Memories
Your knowledge, one thought at a time. Create, search, organize, and connect memories.
A memory is one durable thing worth keeping: a decision, an insight, a fact, a procedure, an experience. Each memory should stand on its own, readable without the full conversation that produced it.
Memories are the core unit of Nowledge Mem. Search, the knowledge graph, crystals, daily briefings, and connected tools all become more useful because memories exist underneath them.
The First Useful Memory
If you are new, do not overthink structure first. Save one real thing such as:
- a decision you made
- a lesson you learned
- a workflow you repeat
Then ask for it back in the Timeline. Once that works, this whole page becomes much easier to understand.
Anatomy of a Memory
| Field | What it is |
|---|---|
| Title | A short summary. Auto-generated when you capture from the Timeline, or set manually |
| Content | The knowledge itself. Markdown supported |
| Labels | Categories for filtering and organization |
| Importance | A score from 0.1 to 1.0 that affects search ranking and briefing priority |
| Created | Timestamp. Used for temporal search and knowledge evolution tracking |
Importance Scale
| Range | Meaning | Examples |
|---|---|---|
| 0.8 – 1.0 | Critical | Architectural decisions, breakthrough discoveries, production incidents |
| 0.5 – 0.7 | Useful | Standard decisions, good insights, project learnings |
| 0.1 – 0.4 | Background | Reference info, minor details, casual notes |
The default is 0.5. AI tools and background intelligence use this score to prioritize what surfaces in search results and daily briefings.
Labels
Standard categories:
| Label | Use for |
|---|---|
insight | Key learnings, realizations, "aha" moments |
decision | Choices with rationale and trade-offs |
fact | Important data points, reference information |
procedure | How-to knowledge, workflows, step-by-step guides |
experience | Events, conversations, outcomes |
New memories are labeled automatically when created. The system assigns 2–4 labels based on content and reuses your existing labels to keep the taxonomy consistent. You can always edit, add, or remove labels afterward.

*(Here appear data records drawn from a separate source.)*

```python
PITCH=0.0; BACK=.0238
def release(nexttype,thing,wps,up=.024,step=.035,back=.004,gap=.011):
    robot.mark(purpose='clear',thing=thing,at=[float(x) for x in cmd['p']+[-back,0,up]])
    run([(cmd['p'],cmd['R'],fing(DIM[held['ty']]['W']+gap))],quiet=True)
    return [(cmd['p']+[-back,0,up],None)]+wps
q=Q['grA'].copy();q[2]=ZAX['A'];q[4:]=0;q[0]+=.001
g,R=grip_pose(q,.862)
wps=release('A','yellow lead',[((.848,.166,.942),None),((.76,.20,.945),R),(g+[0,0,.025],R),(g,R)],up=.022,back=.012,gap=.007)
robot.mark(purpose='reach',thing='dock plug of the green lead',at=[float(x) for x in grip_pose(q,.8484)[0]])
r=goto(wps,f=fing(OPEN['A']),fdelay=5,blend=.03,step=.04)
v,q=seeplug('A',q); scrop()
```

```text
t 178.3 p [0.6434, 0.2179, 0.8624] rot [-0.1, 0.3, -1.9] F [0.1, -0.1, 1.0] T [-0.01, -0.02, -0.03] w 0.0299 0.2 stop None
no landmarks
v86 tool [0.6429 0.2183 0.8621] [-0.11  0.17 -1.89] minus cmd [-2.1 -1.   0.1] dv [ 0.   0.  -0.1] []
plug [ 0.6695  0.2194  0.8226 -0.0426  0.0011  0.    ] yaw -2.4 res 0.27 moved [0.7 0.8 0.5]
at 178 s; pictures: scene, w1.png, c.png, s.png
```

You can also create custom labels. Labels are lowercase and hyphenated (api-design, team-standup). Filter by label in the Memories view to focus on a specific domain.
Creating Memories
In the Timeline
Type into the input at the top and press Enter. AI classifies your intent automatically:
- A thought becomes a memory with auto-generated title and labels
- A question gets answered from your existing knowledge
- A URL gets fetched, parsed, and indexed
- A file gets parsed and stored
See Getting Started for the full onboarding walkthrough.
From AI Conversations
The browser extension captures memories from supported web AI chat platforms:
- Auto-Capture monitors conversations and saves what matters autonomously
- Manual Distill lets you trigger capture on a specific conversation
From Threads
Import a conversation, then distill it into individual memories. Each extracted memory gets its own title, labels, and importance score. This is how hours of AI conversation become searchable, connected knowledge. See Threads for the full workflow.
From AI Tools
Connected agents can read, search, and preserve durable knowledge while you work. The exact path depends on the integration surface you chose:
| Integration | How memories are saved | Setup |
|---|---|---|
| Native integrations (Claude Code, Gemini CLI, Cursor, Alma, OpenClaw) | Dedicated package teaches the agent when to recall, distill, add, and sometimes update memories | Integrations |
Reusable workflow packages (npx skills, Codex prompt pack, OpenCode, many agents) | Shared skills or prompts call nmem surfaces on your behalf | Getting Started |
| Direct MCP (any MCP client without a dedicated package) | Agent calls memory_add and memory_update directly | Integrations |
The best-integrated setups do more than expose memory_add: they also teach the agent when to search first and when to update an existing memory instead of creating a duplicate.
Via CLI
# Add a memory with auto-generated title
nmem m add "We chose PostgreSQL for the new service because of jsonb support"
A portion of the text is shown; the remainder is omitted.